In the H2–O2 fuel cell, how many electrons are transferred per molecule of $\ce{O2}$ consumed, and what mass of water forms per mole of $\ce{O2}$?
From the cathode half-reaction $\ce{O2 + 2H2O + 4e^- -> 4OH^-}$, each $\ce{O2}$ accepts 4 electrons. The overall reaction $\ce{2H2 + O2 -> 2H2O}$ shows that 1 mol $\ce{O2}$ yields 2 mol $\ce{H2O}$, i.e. $2 \times 18 = \mathbf{36\ g}$ of water. This is exactly the water the Apollo crews recovered for drinking.
Fuel Cell vs Battery
Both fuel cells and batteries are galvanic cells, so the distinction is conceptual rather than a difference in fundamental chemistry. The dividing line is where the reactants live and what happens when they run low.

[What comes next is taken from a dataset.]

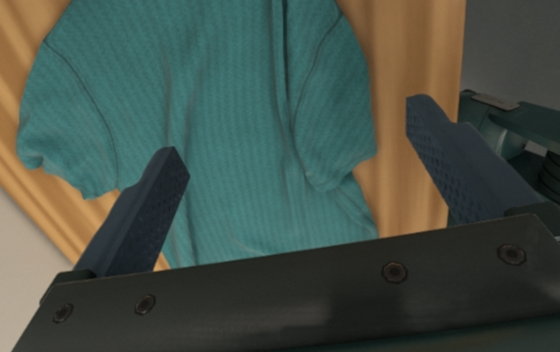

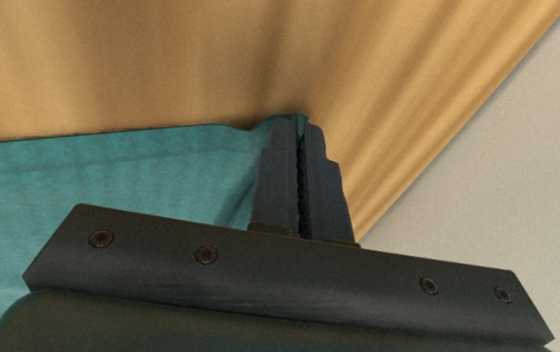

| Feature | Fuel Cell | Battery |
|---|---|---|
| Reactant storage | Fed continuously from outside | Sealed inside the cell |
| Lifetime | Runs as long as fuel is supplied | Primary: dies when reactants used up; Secondary: needs recharge |
| Product handling | Removed continuously | Accumulates inside the cell |
| Recharging | Not required — just refuel | Secondary cells must be recharged electrically |
| Typical example | $\ce{H2}$–$\ce{O2}$ cell (Apollo) | Dry cell, lead storage, Ni–Cd |
The cleanest way to phrase it for an exam: in a battery the chemical energy is stored and slowly depleted, whereas in a fuel cell the chemical energy is delivered on demand from an external fuel stream. This is why a fuel cell never "runs down" in the way a torch battery does.
Other Fuels & the Hydrogen Economy
Hydrogen is the cleanest fuel, but it is not the only option. NCERT's own intext question asks for fuels other than hydrogen, and the chapter itself names methane and methanol as combustion fuels that can be fed into fuel cells. These hydrocarbon-based cells trade some of hydrogen's cleanliness for easier fuel handling.

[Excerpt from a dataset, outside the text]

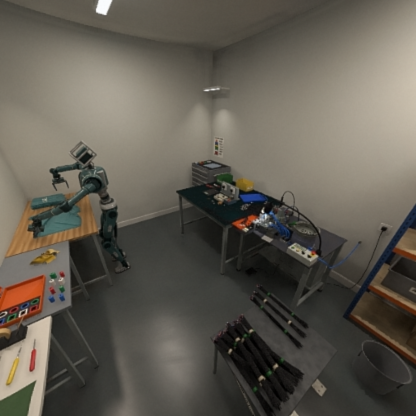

NCERT closes the topic with the vision of the Hydrogen Economy. Because burning hydrogen yields only water, it is an ideal non-polluting fuel — provided the hydrogen itself is produced cleanly, for instance by splitting water using solar energy. Both halves of this cycle, the production of hydrogen by electrolysis of water and its combustion in a fuel cell, are built on electrochemical principles, tying the fuel cell back to the whole chapter.
Fuel Cells in one screen
- A fuel cell is a galvanic cell that converts the energy of combustion of a fuel directly into electricity, with reactants fed in continuously.
- The classic device is the alkaline H2–O2 cell: porous carbon electrodes with Pt/Pd catalyst dipping in concentrated NaOH/KOH.
- Anode: $\ce{2H2 + 4OH^- -> 4H2O + 4e^-}$; Cathode: $\ce{O2 + 2H2O + 4e^- -> 4OH^-}$; Overall: $\ce{2H2 + O2 -> 2H2O}$.
- Efficiency ≈ 70% vs ≈ 40% for thermal plants; pollution-free, only product is water.
- Powered the Apollo missions (~0.9 V); water was used as astronauts' drinking water.
- Unlike a battery, reactants are not stored inside and the cell never needs recharging — it just needs refuelling.